Affaire Sakouma, la casserole
Mais, Berraf a quelques herbes à défricher avant de prendre possession des lieux au Nigéria, siège de l’Acnoa. En date du 28 mars 2018, M. Berraf a été destinataire d’un email, au même titre que l’ensemble des membres de l’Association, un courrier adressé par l’ancien Directeur Administratif et Financier de l’Acnoa, Sakouma Philémon.
Ce dernier avait été écarté de son poste par Berraf et ce dès sa prise de fonction de l’intérim de la direction de l’instance africaine.
Dans cette lettre, Sakouma accuse Berraf avec des mots très durs, entre autres, «d’être le fossoyeur du Mouvement sportif africain et de comploter contre tout le monde» ! De son côté M. Philémon Sakouma affirme : «Berraf pense qu’en achetant les consciences (don de tablettes, de téléphones portables…) à des responsables des CNO, il parviendra à ses fins.»
L’avocat suisse de l’ancien directeur administratif et financier de l’Acnoa a informé Berraf qu’il sera poursuivi en justice, en cas de nouvelles déclarations diffamatoires à l’encontre de son client. Celui-ci vient d’envoyer une nouvelle lettre à des membres de l’assemblée générale de l’Acnoa, en les informant, de la démarche de son avocat Me François Carrard.
Berraf réussira-t-il donc à convaincre les membres de l’AG de lui confier cette présidence de l’Acnoa dont il est le premier candidat à y postuler en juillet dernier ?

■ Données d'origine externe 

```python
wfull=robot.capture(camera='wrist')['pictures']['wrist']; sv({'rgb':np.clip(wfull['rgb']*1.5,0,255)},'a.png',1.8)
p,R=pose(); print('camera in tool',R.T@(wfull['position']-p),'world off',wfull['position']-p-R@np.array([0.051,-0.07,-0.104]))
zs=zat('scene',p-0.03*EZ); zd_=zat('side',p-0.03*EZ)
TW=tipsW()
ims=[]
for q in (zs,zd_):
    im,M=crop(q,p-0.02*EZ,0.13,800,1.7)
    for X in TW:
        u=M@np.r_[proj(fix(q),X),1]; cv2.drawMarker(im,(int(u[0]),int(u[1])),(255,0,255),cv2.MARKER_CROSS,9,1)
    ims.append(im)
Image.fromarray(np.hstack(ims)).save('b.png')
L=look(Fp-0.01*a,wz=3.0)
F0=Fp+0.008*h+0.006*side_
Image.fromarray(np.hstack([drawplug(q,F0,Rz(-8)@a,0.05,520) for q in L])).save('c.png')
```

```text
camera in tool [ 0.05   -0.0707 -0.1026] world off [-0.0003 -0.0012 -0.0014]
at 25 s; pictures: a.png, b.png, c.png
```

Enfin, à noter que les quatre postulants se sont engagés en premier lieu, s’ils sont élus, à restaurer un climat de «confiance, à l’unification du continent et à l’établissement des principes de bonne gouvernance».
Ce qui est sûr, c’est que les quatre candidats sont de grosses pointures dans le mouvement sportif local, continental et international et chacun se présente avec un programme riche et porteur d’espoir pour le sport africain. Et il se trouve aussi qu’on attend bien du futur président d’assumer comme il se doit cette lourde tâche d’être à la hauteur des attentes afin de permettre à la jeunesse sportive du Continent de s’affirmer davantage.